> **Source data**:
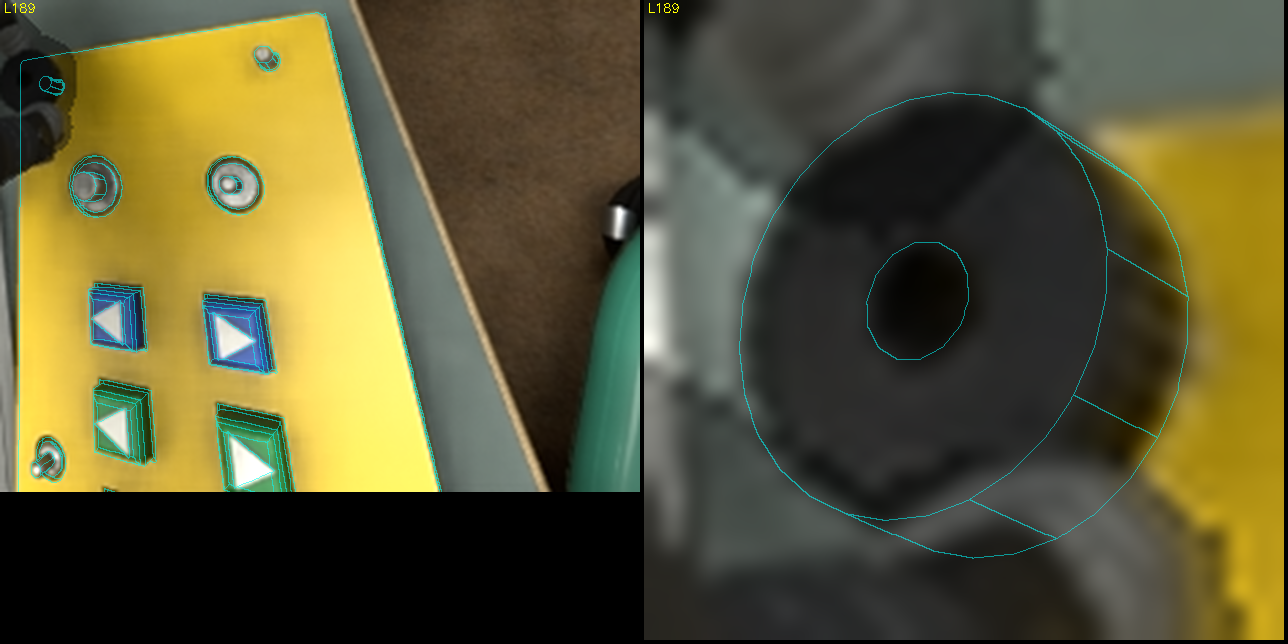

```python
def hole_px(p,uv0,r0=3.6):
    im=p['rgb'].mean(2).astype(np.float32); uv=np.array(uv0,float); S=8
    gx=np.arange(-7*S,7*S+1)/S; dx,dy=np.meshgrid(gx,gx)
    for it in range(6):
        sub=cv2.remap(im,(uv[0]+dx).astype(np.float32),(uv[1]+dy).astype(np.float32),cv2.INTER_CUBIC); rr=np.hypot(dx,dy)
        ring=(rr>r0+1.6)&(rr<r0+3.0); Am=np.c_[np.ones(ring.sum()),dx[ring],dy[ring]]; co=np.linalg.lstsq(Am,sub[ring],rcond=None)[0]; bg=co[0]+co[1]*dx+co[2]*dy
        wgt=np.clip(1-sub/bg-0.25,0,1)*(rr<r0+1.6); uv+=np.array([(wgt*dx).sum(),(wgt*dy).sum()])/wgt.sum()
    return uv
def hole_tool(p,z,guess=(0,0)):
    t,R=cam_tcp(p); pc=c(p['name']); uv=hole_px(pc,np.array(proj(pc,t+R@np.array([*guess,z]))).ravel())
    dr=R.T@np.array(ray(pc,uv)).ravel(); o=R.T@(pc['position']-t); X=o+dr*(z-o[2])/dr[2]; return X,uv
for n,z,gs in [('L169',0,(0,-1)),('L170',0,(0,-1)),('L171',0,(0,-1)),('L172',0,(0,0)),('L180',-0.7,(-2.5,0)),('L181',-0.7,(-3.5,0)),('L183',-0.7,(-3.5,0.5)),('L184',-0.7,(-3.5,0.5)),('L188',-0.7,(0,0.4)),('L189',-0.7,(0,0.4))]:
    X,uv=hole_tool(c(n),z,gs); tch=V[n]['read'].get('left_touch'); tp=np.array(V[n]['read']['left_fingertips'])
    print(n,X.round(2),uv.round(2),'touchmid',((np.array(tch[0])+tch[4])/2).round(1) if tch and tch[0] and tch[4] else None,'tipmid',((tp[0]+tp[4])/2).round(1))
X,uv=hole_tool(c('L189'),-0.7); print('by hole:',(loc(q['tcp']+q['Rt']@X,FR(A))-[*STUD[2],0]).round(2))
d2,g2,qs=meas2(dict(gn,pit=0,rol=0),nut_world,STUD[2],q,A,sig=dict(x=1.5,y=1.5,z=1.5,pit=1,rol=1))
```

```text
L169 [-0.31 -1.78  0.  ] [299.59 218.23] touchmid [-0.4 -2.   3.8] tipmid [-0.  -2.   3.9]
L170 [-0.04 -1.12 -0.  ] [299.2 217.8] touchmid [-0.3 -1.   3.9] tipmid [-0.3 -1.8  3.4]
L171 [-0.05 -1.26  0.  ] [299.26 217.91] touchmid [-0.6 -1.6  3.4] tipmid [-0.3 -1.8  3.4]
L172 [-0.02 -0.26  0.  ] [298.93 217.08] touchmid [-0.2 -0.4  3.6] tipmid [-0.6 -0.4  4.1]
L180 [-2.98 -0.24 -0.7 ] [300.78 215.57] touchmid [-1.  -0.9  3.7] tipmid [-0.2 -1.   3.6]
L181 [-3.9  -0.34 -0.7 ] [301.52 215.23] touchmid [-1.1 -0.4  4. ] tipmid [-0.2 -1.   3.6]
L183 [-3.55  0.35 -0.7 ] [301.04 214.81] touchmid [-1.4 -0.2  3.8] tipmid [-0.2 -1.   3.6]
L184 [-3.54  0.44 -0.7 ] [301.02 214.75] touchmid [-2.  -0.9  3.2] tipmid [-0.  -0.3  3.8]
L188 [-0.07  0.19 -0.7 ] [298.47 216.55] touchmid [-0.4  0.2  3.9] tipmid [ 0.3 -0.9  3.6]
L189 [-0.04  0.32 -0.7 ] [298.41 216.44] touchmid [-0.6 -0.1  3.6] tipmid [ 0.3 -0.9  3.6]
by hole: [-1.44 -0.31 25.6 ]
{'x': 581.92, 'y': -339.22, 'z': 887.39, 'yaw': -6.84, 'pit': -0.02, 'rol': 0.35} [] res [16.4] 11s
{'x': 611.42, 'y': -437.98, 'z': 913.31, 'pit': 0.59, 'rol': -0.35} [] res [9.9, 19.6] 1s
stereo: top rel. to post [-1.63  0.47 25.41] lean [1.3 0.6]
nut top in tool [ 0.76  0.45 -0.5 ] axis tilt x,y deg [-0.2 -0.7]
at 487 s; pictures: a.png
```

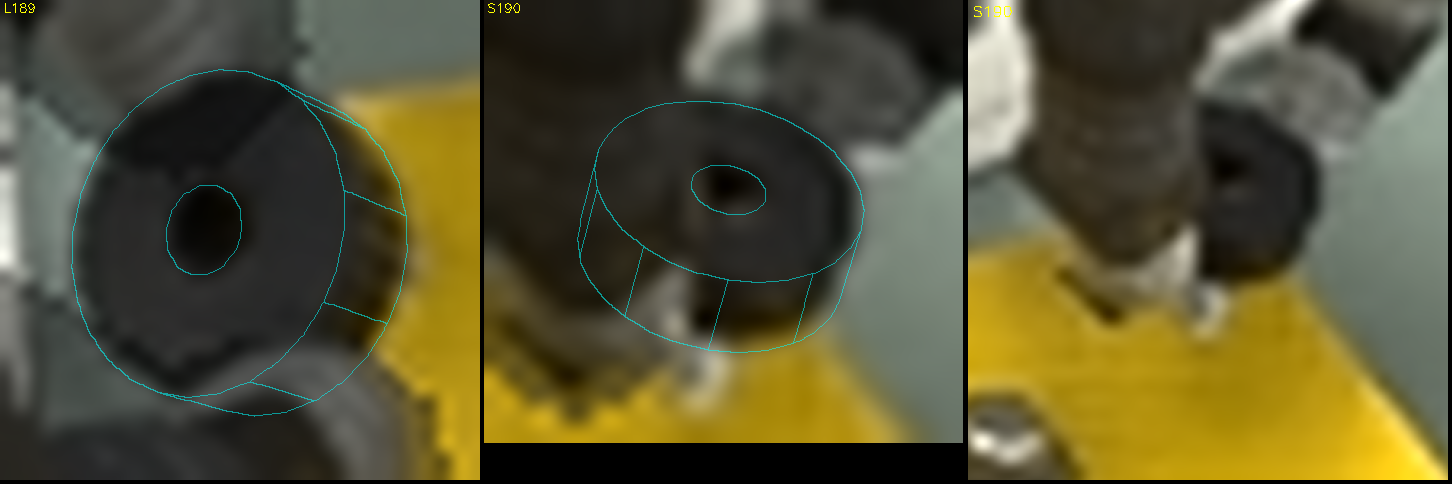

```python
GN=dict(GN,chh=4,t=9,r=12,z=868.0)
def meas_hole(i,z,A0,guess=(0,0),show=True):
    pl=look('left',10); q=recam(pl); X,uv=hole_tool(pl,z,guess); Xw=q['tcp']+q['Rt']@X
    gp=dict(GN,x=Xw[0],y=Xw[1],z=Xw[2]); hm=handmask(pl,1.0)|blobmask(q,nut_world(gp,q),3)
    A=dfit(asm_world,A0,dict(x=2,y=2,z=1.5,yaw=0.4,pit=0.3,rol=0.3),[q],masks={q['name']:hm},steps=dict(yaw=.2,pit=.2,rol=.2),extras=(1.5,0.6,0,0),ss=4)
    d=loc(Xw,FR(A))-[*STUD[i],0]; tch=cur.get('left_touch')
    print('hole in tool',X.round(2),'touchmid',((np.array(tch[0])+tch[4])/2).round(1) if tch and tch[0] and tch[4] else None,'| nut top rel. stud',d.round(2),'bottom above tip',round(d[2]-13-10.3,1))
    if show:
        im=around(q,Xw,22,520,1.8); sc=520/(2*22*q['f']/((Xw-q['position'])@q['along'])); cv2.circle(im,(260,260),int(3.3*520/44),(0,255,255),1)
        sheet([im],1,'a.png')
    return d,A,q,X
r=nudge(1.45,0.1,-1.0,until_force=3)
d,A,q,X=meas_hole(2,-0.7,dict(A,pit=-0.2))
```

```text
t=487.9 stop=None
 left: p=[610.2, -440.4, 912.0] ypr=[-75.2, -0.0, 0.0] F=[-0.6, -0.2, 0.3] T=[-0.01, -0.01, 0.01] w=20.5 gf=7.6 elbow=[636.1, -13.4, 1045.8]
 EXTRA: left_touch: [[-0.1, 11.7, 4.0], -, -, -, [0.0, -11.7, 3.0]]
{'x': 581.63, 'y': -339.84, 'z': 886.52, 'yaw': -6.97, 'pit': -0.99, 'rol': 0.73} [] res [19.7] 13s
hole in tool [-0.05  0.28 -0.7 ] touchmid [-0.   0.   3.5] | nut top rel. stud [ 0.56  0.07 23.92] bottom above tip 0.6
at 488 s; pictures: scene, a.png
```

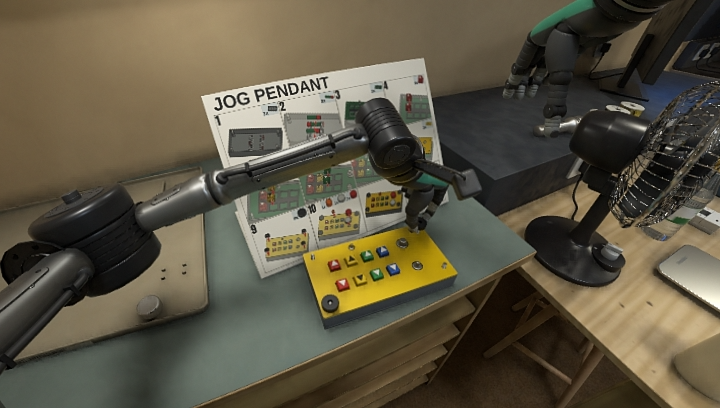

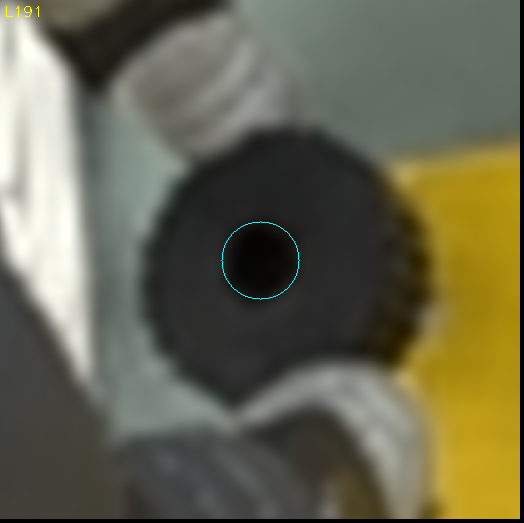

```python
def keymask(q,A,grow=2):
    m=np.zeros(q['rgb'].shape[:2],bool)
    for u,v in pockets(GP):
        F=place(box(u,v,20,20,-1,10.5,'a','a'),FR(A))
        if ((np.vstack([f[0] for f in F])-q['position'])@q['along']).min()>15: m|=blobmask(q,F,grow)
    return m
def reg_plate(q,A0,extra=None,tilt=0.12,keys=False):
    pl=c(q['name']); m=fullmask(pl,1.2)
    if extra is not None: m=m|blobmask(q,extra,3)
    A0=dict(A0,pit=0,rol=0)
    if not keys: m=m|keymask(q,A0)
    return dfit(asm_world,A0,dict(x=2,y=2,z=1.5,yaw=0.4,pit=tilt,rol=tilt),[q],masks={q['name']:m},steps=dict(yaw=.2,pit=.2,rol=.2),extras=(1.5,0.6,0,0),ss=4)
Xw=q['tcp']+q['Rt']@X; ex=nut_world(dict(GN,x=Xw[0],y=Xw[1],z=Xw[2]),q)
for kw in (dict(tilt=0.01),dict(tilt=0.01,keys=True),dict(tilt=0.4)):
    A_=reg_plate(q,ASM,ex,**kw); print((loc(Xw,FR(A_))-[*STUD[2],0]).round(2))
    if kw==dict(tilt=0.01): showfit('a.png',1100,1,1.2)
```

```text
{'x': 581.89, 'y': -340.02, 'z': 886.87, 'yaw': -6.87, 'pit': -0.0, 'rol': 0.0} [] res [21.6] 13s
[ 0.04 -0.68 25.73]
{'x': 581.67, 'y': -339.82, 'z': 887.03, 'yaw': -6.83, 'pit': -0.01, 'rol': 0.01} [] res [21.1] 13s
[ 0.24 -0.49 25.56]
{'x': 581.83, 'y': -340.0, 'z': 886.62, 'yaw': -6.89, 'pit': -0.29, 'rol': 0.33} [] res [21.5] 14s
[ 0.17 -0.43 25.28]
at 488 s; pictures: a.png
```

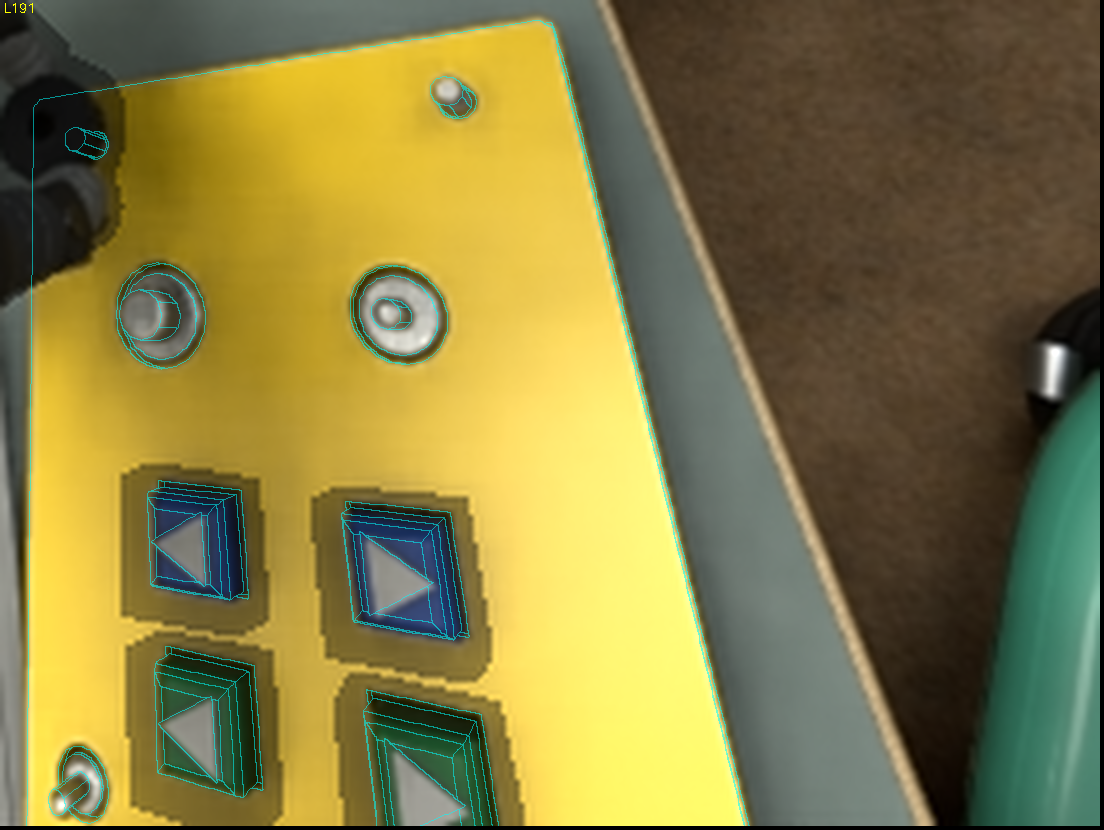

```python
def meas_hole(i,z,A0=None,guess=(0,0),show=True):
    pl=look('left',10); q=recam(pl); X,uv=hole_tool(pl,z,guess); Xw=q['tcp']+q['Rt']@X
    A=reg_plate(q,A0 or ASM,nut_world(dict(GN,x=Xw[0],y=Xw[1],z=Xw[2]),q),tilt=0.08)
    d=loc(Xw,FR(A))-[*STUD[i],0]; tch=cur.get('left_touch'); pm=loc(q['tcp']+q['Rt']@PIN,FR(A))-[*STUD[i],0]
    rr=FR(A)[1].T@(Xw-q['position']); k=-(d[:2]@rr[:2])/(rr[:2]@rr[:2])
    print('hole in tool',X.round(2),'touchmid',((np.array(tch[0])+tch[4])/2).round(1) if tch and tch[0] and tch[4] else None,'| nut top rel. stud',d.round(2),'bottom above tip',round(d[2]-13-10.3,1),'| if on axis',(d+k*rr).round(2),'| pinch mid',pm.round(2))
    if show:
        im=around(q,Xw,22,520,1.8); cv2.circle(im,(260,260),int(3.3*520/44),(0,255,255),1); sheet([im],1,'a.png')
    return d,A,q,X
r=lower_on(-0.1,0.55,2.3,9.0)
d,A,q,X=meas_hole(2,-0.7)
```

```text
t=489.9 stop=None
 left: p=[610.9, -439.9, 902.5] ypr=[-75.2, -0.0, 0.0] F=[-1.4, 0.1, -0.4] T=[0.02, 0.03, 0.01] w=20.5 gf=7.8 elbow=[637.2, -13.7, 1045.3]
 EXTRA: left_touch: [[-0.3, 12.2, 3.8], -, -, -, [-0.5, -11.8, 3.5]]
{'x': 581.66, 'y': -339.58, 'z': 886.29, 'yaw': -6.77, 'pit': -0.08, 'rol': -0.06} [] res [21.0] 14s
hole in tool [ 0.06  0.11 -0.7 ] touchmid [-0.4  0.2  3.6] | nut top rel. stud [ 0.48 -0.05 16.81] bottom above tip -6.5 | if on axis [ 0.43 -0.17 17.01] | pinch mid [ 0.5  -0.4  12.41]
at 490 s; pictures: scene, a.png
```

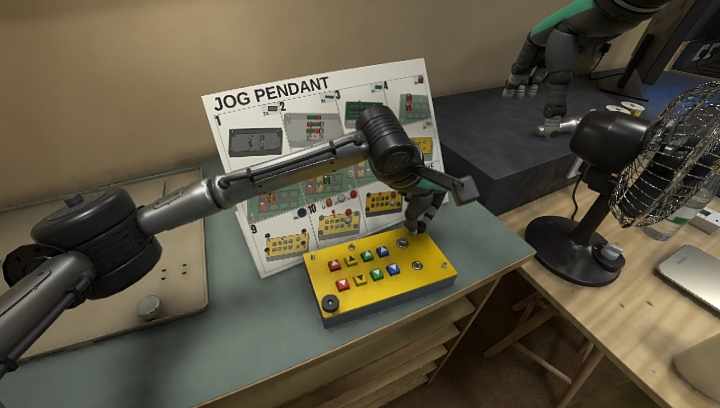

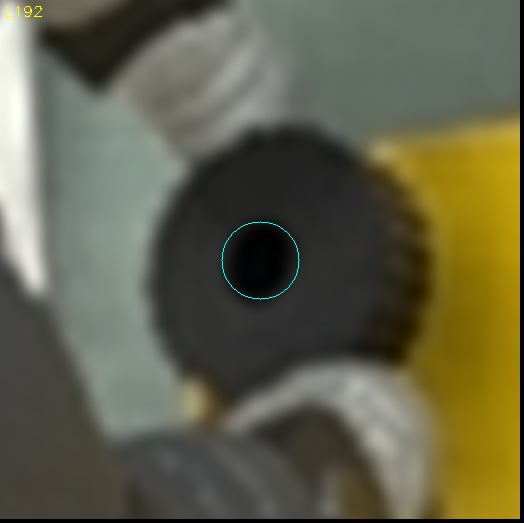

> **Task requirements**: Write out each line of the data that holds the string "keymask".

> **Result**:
def keymask(q,A,grow=2):
    if not keys: m=m|keymask(q,A0)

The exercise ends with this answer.